Leish’s voice was in her mind again.
“Perhaps what we call reality is simply an agreement that the less imaginative among us have decided upon.”

She took a step in the aisle without opening her eyes, and paused … her whole body relaxed, but poised … listening with something other than her ears.

She took another step, and then another, hands hovering by her side, working her way down the aisle, moving with a slow, trancelike step. At the end of the aisle, without opening her eyes, she moved deftly around the end of the shelving, surprised at how clearly she felt the presence of the shelves. In her mind’s eye she could see the boxes around her as if they were in a white room, with indistinct contours, as if the walls were actually a fog of white. Time had stopped: she was suspended in a sense of being that was beyond physical; her body seemed to have lost its boundaries, and she registered the information in the boxes like touch on her skin.

She moved slowly, down one aisle, up another … all the time in the world. And then she felt it. In the middle of the third aisle, something like a magnetic pull.

It was so clear and yet so subtle that she was afraid to breathe.

I’m making this up, I must be.

The backs of her ears were tingling… .

She eased another step forward … and the feeling was gone. She froze … then slowly, slowly stepped back …

… and again felt the subtle pull … the fine hairs on her forearms were standing straight up.

Okay … okay …

She reached out a hand—and felt the magnetism like a gentle vacuum, pulling at the center of her palm.

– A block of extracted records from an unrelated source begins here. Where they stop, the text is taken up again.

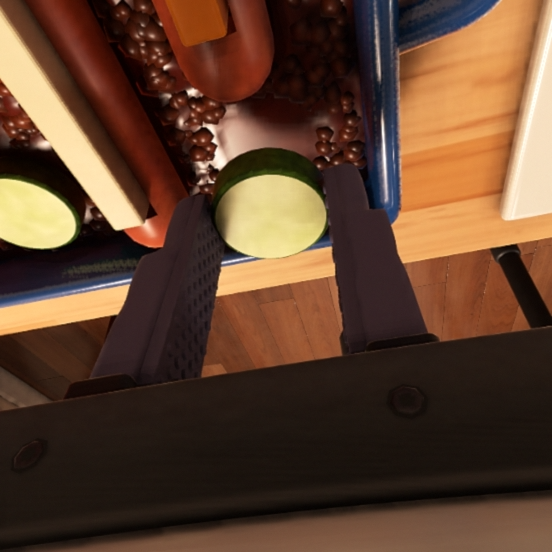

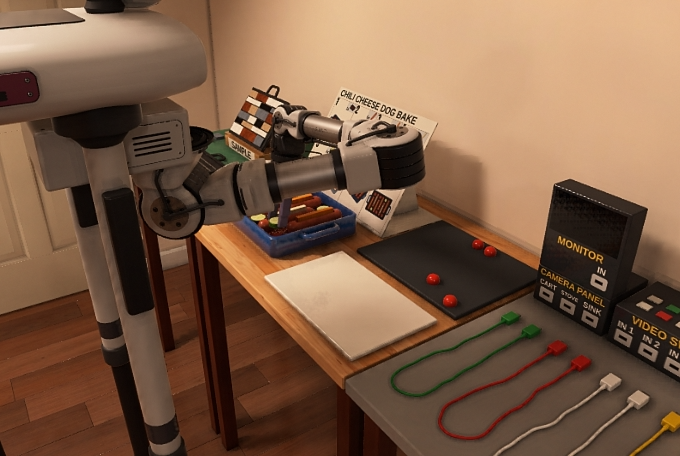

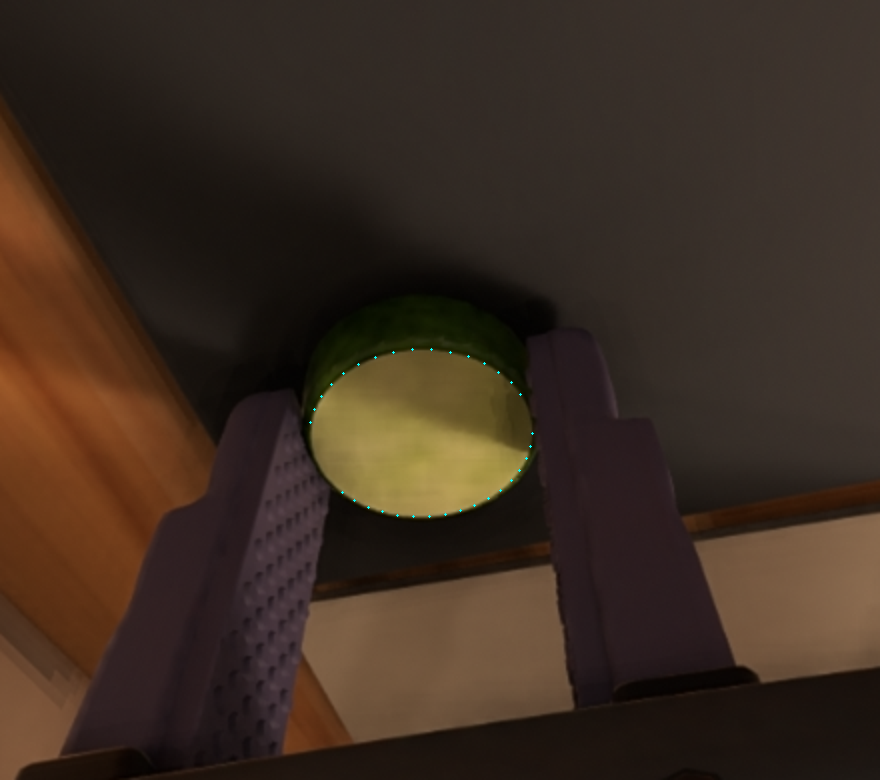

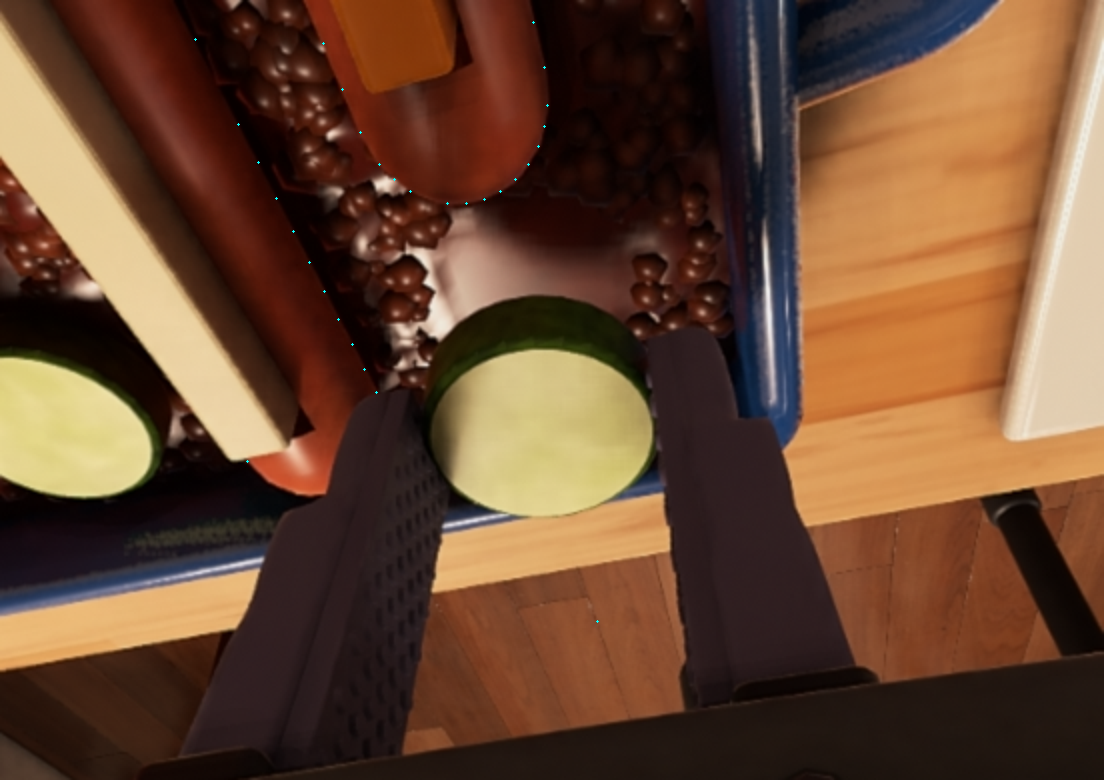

She let the pull take her palm, forward, forward …

… and suddenly felt her hand flat against the side of a cardboard box.

Her eyes flew open.

Her hand was pressed up against a box, number 642, at about eye level on a shelf. She was no longer in a dreamy trance; her heart was beating a mile a minute.

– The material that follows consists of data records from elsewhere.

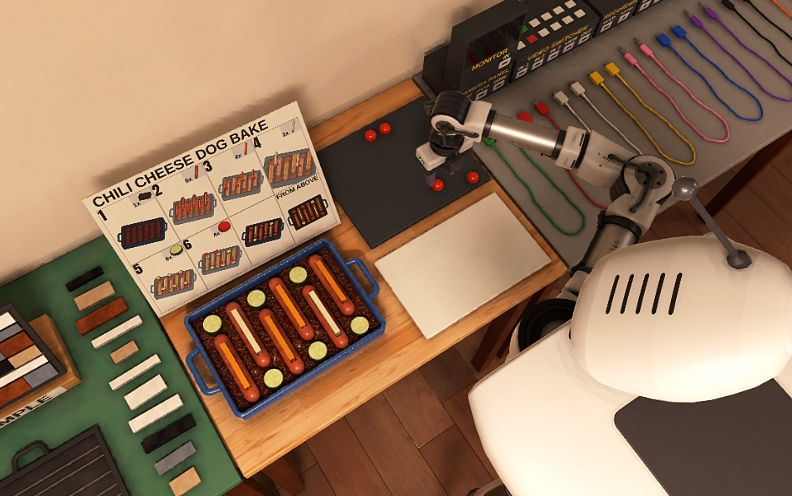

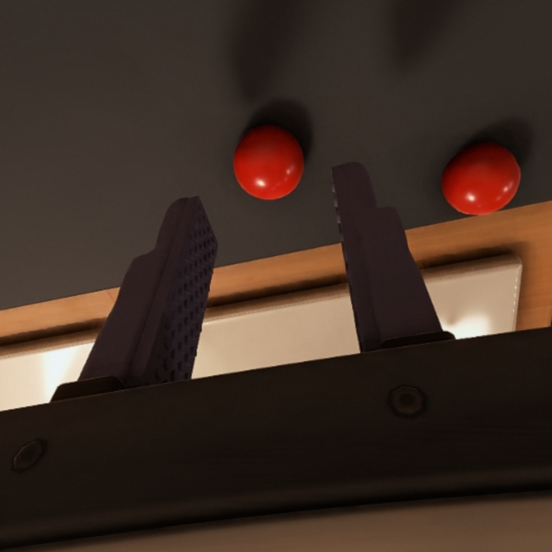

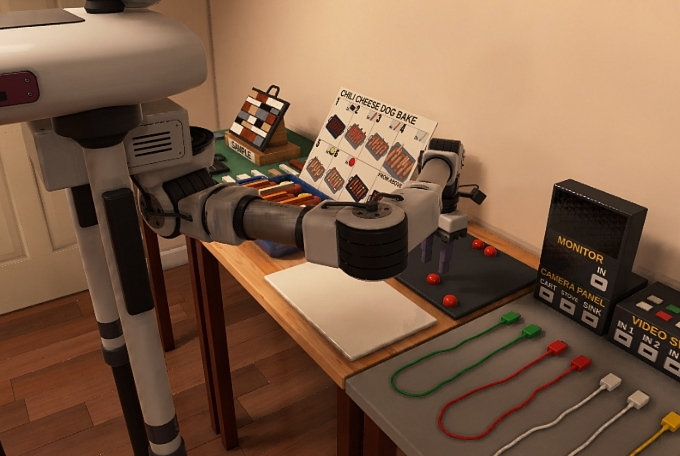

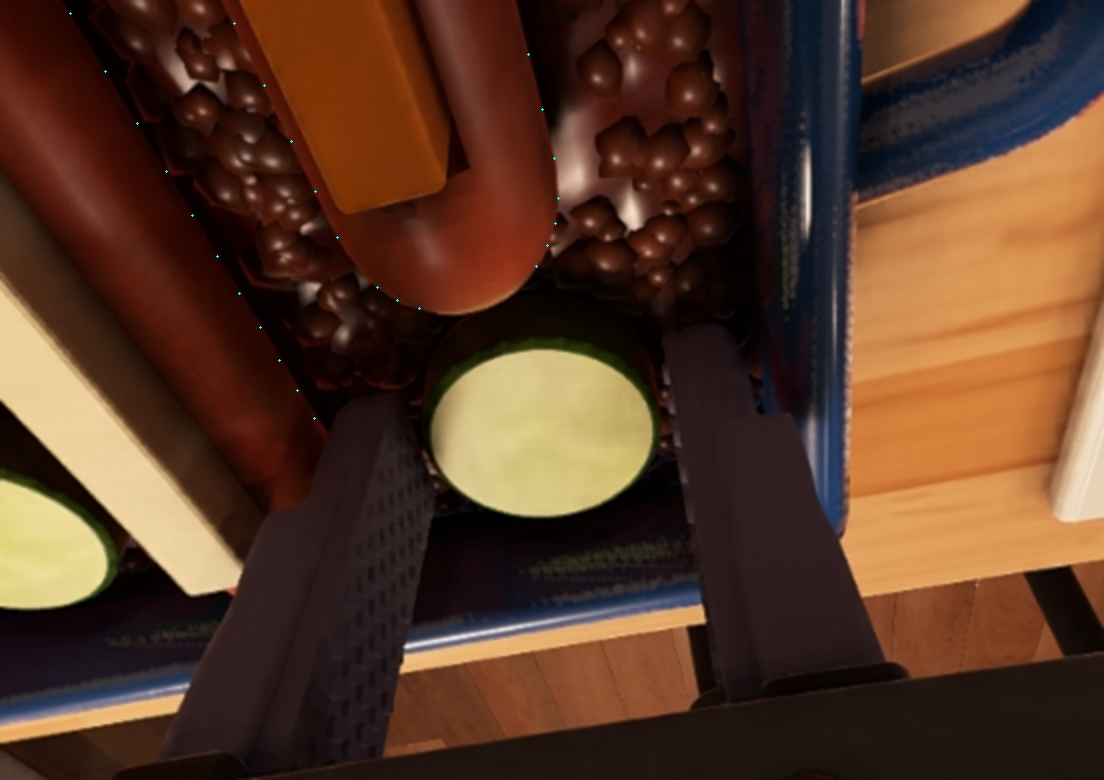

She breathed in, and reached up to pull the box from the shelf. It was heavy, like the others, obviously full to capacity.

Too impatient to haul the box back to her table, she put the box on a lower shelf and lifted the lid, staring down into the box at the row of files and documents and pages. Her palms were sweating. She wiped them absently on her skirt.

Unlike in her mind’s eye, there was no document with FOLGER clearly spelled on the top.

Well, go on,
she told herself, crossly, to dispel the almost unbearable nervousness.

She took out a stack of papers from the front. By now she was used to skimming, and she zipped through the pages, searching only for the words:
Morgan MacDonald, Folger House, Alaistair Leish
, and
1965.

The documents were discouragingly familiar: bills, memos, pages and pages of personal letters.

Just breathe,
Laurel told herself.
It’s there. Just look.

She reached into the box for another stack of papers …

And then there it was. She knew it the second she saw it: a thin paper-clipped sheaf of pages, all test-result charts—the same Zener-card test charts she’d already seen hundreds of in the files. The names of the subjects had been redacted (she held them up to the light but was not able to read any names through the slashes of black marker), and relabeled SUBJECT A, SUBJECT B, SUBJECT C. But all three of the test scores were through the roof, the highest she’d come across: 51 percent correct, 55 percent correct, and an astonishing 75 percent correct.

And on each test, someone had scribbled at the top in bold spiked handwriting, the same authoritative slash of penmanship:

FOLGER EXPERIMENT—start date 4/03/65

CHAPTER SEVENTEEN

Laurel realized she’d been holding her breath for some time, and forced herself to exhale. She shuffled through the test forms again, just to make sure she really was seeing what she was seeing.

It was what she’d been looking for. There
was
a Folger Experiment. whatever it was, it took place just before the parapsychology lab was shut down. And it had involved test subjects with ESP scores higher than any other recorded test subjects she’d ever come across in the literature.